In what is emerging as the Year of Women, the outdoor industry is leading the charge in elevating more women into leadership positions.
With women unleashing their power in Hollywood and technology industries grappling to advance women into top offices, outdoor businesses — which gather this week in Denver for the newly blended Outdoor Retailer + Snow Show — are boasting progress in promoting women.
“You can’t be succeeding in the women’s market if it’s just guys around the table,” said Donna Carpenter, the chief executive of Burton Snowboards who has prioritized gender equity with a goal of 51 percent women leaders in her company, 51 percent of Burton’s sales to women and more than half of all snowboarders being women. “You have to have women in strategic decision making. The outdoor industry has an opportunity here to say, ‘Hey, we take this seriously.’ ”
“We’ve got to band together an industry,” she said. “We can flex our muscle here if we do this as an industry-wide initiative.”
Two years ago, Boulder’s Camber Outdoors, a 22-year-old group promoting women’s equality in the outdoor industry, launched its own CEO Pledge, with about a dozen companies committed to bolster leadership opportunities for women. Since 2015, more than 75 outdoor company executives have committed to attract, retain and advance more women as a cornerstone business strategy, including bosses from Burton, W.L. Gore, CamelBak, Specialized, SRAM, Patagonia, REI and Arc’teryx.

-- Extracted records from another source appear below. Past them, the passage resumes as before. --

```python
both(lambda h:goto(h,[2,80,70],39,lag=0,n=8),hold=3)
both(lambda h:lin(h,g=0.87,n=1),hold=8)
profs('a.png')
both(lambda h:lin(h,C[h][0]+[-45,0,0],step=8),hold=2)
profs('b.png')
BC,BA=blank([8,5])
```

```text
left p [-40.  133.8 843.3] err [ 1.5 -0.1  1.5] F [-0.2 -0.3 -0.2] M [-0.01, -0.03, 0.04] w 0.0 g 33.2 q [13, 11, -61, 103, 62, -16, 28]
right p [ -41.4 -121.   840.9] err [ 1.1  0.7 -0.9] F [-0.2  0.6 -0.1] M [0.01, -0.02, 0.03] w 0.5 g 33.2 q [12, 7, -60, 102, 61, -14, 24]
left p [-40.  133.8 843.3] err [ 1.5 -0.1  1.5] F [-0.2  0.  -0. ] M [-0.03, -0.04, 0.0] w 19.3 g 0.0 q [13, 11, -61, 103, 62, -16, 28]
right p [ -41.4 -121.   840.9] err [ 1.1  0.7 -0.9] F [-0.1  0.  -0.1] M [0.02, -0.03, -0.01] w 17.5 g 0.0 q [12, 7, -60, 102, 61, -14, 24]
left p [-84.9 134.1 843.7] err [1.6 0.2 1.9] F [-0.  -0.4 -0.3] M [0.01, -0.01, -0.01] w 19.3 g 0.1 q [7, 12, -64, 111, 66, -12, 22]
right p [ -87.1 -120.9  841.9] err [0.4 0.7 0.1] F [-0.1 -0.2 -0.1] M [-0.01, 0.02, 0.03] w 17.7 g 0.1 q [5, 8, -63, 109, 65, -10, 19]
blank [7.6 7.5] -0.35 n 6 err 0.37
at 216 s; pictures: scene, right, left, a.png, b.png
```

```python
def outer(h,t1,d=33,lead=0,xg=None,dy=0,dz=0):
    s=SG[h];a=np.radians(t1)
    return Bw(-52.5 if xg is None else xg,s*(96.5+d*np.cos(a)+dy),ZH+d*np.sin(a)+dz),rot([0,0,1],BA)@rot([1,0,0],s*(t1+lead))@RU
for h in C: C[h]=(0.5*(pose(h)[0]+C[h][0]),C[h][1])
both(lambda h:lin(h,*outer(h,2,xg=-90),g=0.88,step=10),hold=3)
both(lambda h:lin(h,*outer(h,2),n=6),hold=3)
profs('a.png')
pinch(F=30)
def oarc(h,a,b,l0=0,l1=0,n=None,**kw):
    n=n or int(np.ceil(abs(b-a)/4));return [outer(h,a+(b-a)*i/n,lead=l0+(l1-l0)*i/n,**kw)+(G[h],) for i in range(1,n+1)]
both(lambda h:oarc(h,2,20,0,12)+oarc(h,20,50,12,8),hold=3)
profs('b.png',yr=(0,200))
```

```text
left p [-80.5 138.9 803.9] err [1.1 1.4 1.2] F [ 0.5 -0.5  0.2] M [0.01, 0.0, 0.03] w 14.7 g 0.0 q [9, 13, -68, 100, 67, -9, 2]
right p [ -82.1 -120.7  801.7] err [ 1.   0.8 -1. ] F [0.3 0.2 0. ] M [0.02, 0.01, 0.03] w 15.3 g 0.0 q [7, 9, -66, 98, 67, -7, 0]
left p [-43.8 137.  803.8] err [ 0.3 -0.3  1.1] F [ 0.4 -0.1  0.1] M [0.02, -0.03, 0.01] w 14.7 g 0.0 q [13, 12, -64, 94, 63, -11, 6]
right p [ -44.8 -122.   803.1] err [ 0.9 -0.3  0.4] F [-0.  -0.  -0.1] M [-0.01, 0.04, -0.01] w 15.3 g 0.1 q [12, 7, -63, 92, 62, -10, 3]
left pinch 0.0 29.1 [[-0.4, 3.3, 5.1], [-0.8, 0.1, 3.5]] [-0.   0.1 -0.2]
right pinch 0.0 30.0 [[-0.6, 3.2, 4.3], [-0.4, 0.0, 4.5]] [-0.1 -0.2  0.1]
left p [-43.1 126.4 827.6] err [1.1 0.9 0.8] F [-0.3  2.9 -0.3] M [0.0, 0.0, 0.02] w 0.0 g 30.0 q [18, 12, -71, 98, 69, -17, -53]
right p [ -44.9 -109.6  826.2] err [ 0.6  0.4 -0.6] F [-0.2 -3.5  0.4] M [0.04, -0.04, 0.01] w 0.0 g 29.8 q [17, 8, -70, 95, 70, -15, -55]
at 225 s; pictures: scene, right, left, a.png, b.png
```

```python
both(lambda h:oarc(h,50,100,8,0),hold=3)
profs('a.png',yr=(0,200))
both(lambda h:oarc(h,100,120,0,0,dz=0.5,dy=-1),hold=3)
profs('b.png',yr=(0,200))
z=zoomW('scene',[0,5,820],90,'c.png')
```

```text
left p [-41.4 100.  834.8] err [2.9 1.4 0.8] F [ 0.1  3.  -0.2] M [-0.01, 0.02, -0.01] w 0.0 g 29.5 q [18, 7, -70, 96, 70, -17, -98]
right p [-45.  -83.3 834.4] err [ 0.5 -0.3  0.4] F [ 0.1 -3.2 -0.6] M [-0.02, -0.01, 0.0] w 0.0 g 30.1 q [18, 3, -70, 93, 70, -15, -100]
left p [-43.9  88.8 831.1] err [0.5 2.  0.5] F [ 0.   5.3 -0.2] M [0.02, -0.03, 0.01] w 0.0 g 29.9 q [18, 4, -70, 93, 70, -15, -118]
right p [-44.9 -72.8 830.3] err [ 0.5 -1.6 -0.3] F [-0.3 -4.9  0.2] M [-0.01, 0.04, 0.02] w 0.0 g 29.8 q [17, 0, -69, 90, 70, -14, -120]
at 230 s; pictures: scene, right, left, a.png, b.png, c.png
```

The tech industry has struggled to elevate more women into leadership positions. Apple in November reported that its worldwide workforce in 2017 was 68 percent male and 32 percent female, roughly the same breakdown as 2016 but an increase in the number of women working for the tech giant over the previous three years. The cybersecurity world, scrambling to fill almost 2 million jobs by 2022, is eyeing women to grow more diverse teams that can identify and fight unknown threats.
Camber released a report Monday describing how the work has unfolded in the $887 billion outdoor industry, with executives describing the internal policies they’ve used to recruit women and keep the female employees they have moving up the corporate ladder. CamelBak has increased the number of women engineering its gear from zero to 30 percent of the total by developing relationships with schools. Burton boosted retention of workers in jobs that require a lot of travel with an infant-travel policy that covers care — in-home or on the road — for the first 18 months of a child’s life.
The outdoor industry’s growing push to advance more women dovetails the industry’s unified effort to become a social, political and economic force capable of swaying public policy. The outdoor industry can and should be a role model for all other industries, Camber Outdoors executive director Deanne Buck said.
“I think a lot of the efforts we are seeing right now in other industries, the ‘how to get there’ is the centerpiece. If a company or industry is always trying to solve the problem, versus working toward a common end state, then success will always be defined on where the problem is versus where you are in the journey toward a collective vision,” Buck said, noting that other businesses and industries beyond the outdoors have adopted programs similar to the CEO Pledge.
While many companies find women leaders in their search to sell more stuff to women, other companies, like Burton, are more than a decade into the advancement of female decision makers.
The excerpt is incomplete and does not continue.